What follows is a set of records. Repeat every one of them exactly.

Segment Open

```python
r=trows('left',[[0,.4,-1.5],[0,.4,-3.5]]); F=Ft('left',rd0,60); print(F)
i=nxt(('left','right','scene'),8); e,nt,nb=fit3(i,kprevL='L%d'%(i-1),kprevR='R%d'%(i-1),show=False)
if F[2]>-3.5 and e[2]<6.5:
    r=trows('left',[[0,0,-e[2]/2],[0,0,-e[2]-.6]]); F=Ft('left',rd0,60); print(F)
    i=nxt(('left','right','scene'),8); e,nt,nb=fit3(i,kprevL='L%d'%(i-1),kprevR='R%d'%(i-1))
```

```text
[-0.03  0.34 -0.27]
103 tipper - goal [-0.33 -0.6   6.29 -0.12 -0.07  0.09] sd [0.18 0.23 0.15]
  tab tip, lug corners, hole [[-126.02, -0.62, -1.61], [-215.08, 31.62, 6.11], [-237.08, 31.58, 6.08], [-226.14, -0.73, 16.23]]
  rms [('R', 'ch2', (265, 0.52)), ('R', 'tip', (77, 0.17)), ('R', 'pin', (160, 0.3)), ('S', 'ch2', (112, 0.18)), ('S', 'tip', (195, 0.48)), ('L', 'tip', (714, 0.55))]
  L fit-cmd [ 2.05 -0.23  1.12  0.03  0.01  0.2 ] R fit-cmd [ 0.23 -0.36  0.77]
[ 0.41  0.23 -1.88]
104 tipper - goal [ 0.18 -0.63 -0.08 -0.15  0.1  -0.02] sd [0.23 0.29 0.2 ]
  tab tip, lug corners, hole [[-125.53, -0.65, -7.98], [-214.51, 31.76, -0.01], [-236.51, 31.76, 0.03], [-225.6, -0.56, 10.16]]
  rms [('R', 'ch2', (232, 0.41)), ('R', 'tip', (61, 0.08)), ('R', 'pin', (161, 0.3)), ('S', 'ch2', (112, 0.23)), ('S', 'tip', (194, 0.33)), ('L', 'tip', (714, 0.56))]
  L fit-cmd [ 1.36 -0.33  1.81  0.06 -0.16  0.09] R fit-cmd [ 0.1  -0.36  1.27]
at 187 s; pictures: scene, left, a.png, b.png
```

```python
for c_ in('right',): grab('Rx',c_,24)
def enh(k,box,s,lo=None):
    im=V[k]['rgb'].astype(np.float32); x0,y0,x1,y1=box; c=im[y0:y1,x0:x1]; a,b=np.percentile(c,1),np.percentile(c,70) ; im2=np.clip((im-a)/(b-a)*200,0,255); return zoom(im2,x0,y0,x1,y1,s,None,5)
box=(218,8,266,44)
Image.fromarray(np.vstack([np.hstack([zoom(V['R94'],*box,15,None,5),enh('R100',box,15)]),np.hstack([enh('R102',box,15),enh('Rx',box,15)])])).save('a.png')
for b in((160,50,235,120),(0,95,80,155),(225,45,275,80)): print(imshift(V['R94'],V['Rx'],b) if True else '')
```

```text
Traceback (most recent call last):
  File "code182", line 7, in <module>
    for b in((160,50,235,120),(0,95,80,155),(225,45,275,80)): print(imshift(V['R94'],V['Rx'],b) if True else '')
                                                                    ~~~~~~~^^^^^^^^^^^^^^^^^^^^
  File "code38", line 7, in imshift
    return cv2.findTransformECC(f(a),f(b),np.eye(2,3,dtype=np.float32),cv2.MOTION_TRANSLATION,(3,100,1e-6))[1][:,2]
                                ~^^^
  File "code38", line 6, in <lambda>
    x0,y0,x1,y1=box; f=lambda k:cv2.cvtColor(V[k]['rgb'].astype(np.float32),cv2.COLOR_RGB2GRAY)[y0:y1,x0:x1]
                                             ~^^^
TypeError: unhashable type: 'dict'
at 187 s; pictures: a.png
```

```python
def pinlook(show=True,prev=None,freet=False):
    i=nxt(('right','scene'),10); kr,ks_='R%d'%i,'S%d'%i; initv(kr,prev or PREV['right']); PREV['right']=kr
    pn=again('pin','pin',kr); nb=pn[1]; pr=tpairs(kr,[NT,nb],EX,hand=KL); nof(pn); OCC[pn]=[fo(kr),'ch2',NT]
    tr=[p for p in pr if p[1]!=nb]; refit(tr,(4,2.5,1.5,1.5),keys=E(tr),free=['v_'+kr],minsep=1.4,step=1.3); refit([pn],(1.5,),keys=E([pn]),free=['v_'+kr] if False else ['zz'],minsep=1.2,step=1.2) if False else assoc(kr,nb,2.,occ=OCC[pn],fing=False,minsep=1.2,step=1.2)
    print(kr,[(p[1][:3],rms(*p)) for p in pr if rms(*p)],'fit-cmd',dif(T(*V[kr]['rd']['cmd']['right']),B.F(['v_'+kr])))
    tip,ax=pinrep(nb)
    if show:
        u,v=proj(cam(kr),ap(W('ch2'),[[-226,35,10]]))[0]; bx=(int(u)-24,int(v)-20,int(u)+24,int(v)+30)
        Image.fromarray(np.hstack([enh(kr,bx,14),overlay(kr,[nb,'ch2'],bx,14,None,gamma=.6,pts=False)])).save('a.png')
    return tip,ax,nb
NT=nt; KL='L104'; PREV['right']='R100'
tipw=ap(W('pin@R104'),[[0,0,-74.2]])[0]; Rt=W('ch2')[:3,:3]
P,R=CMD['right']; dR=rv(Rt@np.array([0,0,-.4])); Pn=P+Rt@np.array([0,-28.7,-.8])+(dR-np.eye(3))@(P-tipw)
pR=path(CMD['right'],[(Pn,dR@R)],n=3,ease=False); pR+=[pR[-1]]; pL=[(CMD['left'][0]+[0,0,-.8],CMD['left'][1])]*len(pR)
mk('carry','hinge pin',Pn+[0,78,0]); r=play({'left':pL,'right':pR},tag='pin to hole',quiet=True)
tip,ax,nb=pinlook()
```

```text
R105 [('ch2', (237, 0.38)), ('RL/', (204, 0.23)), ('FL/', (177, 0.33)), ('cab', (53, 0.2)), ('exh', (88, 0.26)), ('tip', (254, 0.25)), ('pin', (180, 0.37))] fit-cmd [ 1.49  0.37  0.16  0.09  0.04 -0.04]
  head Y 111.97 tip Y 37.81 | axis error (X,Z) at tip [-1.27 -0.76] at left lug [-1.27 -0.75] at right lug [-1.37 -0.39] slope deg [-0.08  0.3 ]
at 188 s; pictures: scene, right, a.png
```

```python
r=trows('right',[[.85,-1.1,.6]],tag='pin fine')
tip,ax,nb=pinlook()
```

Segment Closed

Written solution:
```python
r=trows('left',[[0,.4,-1.5],[0,.4,-3.5]]); F=Ft('left',rd0,60); print(F)
i=nxt(('left','right','scene'),8); e,nt,nb=fit3(i,kprevL='L%d'%(i-1),kprevR='R%d'%(i-1),show=False)
if F[2]>-3.5 and e[2]<6.5:
    r=trows('left',[[0,0,-e[2]/2],[0,0,-e[2]-.6]]); F=Ft('left',rd0,60); print(F)
    i=nxt(('left','right','scene'),8); e,nt,nb=fit3(i,kprevL='L%d'%(i-1),kprevR='R%d'%(i-1))
```

```text
[-0.03  0.34 -0.27]
103 tipper - goal [-0.33 -0.6   6.29 -0.12 -0.07  0.09] sd [0.18 0.23 0.15]
  tab tip, lug corners, hole [[-126.02, -0.62, -1.61], [-215.08, 31.62, 6.11], [-237.08, 31.58, 6.08], [-226.14, -0.73, 16.23]]
  rms [('R', 'ch2', (265, 0.52)), ('R', 'tip', (77, 0.17)), ('R', 'pin', (160, 0.3)), ('S', 'ch2', (112, 0.18)), ('S', 'tip', (195, 0.48)), ('L', 'tip', (714, 0.55))]
  L fit-cmd [ 2.05 -0.23  1.12  0.03  0.01  0.2 ] R fit-cmd [ 0.23 -0.36  0.77]
[ 0.41  0.23 -1.88]
104 tipper - goal [ 0.18 -0.63 -0.08 -0.15  0.1  -0.02] sd [0.23 0.29 0.2 ]
  tab tip, lug corners, hole [[-125.53, -0.65, -7.98], [-214.51, 31.76, -0.01], [-236.51, 31.76, 0.03], [-225.6, -0.56, 10.16]]
  rms [('R', 'ch2', (232, 0.41)), ('R', 'tip', (61, 0.08)), ('R', 'pin', (161, 0.3)), ('S', 'ch2', (112, 0.23)), ('S', 'tip', (194, 0.33)), ('L', 'tip', (714, 0.56))]
  L fit-cmd [ 1.36 -0.33  1.81  0.06 -0.16  0.09] R fit-cmd [ 0.1  -0.36  1.27]
at 187 s; pictures: scene, left, a.png, b.png
```

```python
for c_ in('right',): grab('Rx',c_,24)
def enh(k,box,s,lo=None):
    im=V[k]['rgb'].astype(np.float32); x0,y0,x1,y1=box; c=im[y0:y1,x0:x1]; a,b=np.percentile(c,1),np.percentile(c,70) ; im2=np.clip((im-a)/(b-a)*200,0,255); return zoom(im2,x0,y0,x1,y1,s,None,5)
box=(218,8,266,44)
Image.fromarray(np.vstack([np.hstack([zoom(V['R94'],*box,15,None,5),enh('R100',box,15)]),np.hstack([enh('R102',box,15),enh('Rx',box,15)])])).save('a.png')
for b in((160,50,235,120),(0,95,80,155),(225,45,275,80)): print(imshift(V['R94'],V['Rx'],b) if True else '')
```

```text
Traceback (most recent call last):
  File "code182", line 7, in <module>
    for b in((160,50,235,120),(0,95,80,155),(225,45,275,80)): print(imshift(V['R94'],V['Rx'],b) if True else '')
                                                                    ~~~~~~~^^^^^^^^^^^^^^^^^^^^
  File "code38", line 7, in imshift
    return cv2.findTransformECC(f(a),f(b),np.eye(2,3,dtype=np.float32),cv2.MOTION_TRANSLATION,(3,100,1e-6))[1][:,2]
                                ~^^^
  File "code38", line 6, in <lambda>
    x0,y0,x1,y1=box; f=lambda k:cv2.cvtColor(V[k]['rgb'].astype(np.float32),cv2.COLOR_RGB2GRAY)[y0:y1,x0:x1]
                                             ~^^^
TypeError: unhashable type: 'dict'
at 187 s; pictures: a.png
```

```python
def pinlook(show=True,prev=None,freet=False):
    i=nxt(('right','scene'),10); kr,ks_='R%d'%i,'S%d'%i; initv(kr,prev or PREV['right']); PREV['right']=kr
    pn=again('pin','pin',kr); nb=pn[1]; pr=tpairs(kr,[NT,nb],EX,hand=KL); nof(pn); OCC[pn]=[fo(kr),'ch2',NT]
    tr=[p for p in pr if p[1]!=nb]; refit(tr,(4,2.5,1.5,1.5),keys=E(tr),free=['v_'+kr],minsep=1.4,step=1.3); refit([pn],(1.5,),keys=E([pn]),free=['v_'+kr] if False else ['zz'],minsep=1.2,step=1.2) if False else assoc(kr,nb,2.,occ=OCC[pn],fing=False,minsep=1.2,step=1.2)
    print(kr,[(p[1][:3],rms(*p)) for p in pr if rms(*p)],'fit-cmd',dif(T(*V[kr]['rd']['cmd']['right']),B.F(['v_'+kr])))
    tip,ax=pinrep(nb)
    if show:
        u,v=proj(cam(kr),ap(W('ch2'),[[-226,35,10]]))[0]; bx=(int(u)-24,int(v)-20,int(u)+24,int(v)+30)
        Image.fromarray(np.hstack([enh(kr,bx,14),overlay(kr,[nb,'ch2'],bx,14,None,gamma=.6,pts=False)])).save('a.png')
    return tip,ax,nb
NT=nt; KL='L104'; PREV['right']='R100'
tipw=ap(W('pin@R104'),[[0,0,-74.2]])[0]; Rt=W('ch2')[:3,:3]
P,R=CMD['right']; dR=rv(Rt@np.array([0,0,-.4])); Pn=P+Rt@np.array([0,-28.7,-.8])+(dR-np.eye(3))@(P-tipw)
pR=path(CMD['right'],[(Pn,dR@R)],n=3,ease=False); pR+=[pR[-1]]; pL=[(CMD['left'][0]+[0,0,-.8],CMD['left'][1])]*len(pR)
mk('carry','hinge pin',Pn+[0,78,0]); r=play({'left':pL,'right':pR},tag='pin to hole',quiet=True)
tip,ax,nb=pinlook()
```

```text
R105 [('ch2', (237, 0.38)), ('RL/', (204, 0.23)), ('FL/', (177, 0.33)), ('cab', (53, 0.2)), ('exh', (88, 0.26)), ('tip', (254, 0.25)), ('pin', (180, 0.37))] fit-cmd [ 1.49  0.37  0.16  0.09  0.04 -0.04]
  head Y 111.97 tip Y 37.81 | axis error (X,Z) at tip [-1.27 -0.76] at left lug [-1.27 -0.75] at right lug [-1.37 -0.39] slope deg [-0.08  0.3 ]
at 188 s; pictures: scene, right, a.png
```

```python
r=trows('right',[[.85,-1.1,.6]],tag='pin fine')
tip,ax,nb=pinlook()
```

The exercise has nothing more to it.